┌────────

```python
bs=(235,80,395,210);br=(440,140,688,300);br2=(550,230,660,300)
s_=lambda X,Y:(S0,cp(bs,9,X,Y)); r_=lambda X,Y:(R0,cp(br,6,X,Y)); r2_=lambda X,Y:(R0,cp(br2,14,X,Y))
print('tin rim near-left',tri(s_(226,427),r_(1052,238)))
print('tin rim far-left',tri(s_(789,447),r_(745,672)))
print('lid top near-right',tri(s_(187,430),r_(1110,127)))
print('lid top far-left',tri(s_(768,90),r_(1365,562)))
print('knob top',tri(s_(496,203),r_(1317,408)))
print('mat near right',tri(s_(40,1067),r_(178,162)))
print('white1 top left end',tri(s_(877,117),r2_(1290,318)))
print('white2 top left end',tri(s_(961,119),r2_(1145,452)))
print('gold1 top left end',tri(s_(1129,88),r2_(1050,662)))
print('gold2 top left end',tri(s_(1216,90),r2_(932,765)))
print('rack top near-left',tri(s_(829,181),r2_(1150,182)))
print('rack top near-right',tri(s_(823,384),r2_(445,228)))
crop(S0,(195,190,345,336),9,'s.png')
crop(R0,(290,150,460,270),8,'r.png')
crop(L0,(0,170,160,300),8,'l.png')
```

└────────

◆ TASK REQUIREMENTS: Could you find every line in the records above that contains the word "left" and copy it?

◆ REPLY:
print('tin rim near-left',tri(s_(226,427),r_(1052,238)))
print('tin rim far-left',tri(s_(789,447),r_(745,672)))
print('lid top far-left',tri(s_(768,90),r_(1365,562)))
print('white1 top left end',tri(s_(877,117),r2_(1290,318)))
print('white2 top left end',tri(s_(961,119),r2_(1145,452)))
print('gold1 top left end',tri(s_(1129,88),r2_(1050,662)))
print('gold2 top left end',tri(s_(1216,90),r2_(932,765)))
print('rack top near-left',tri(s_(829,181),r2_(1150,182)))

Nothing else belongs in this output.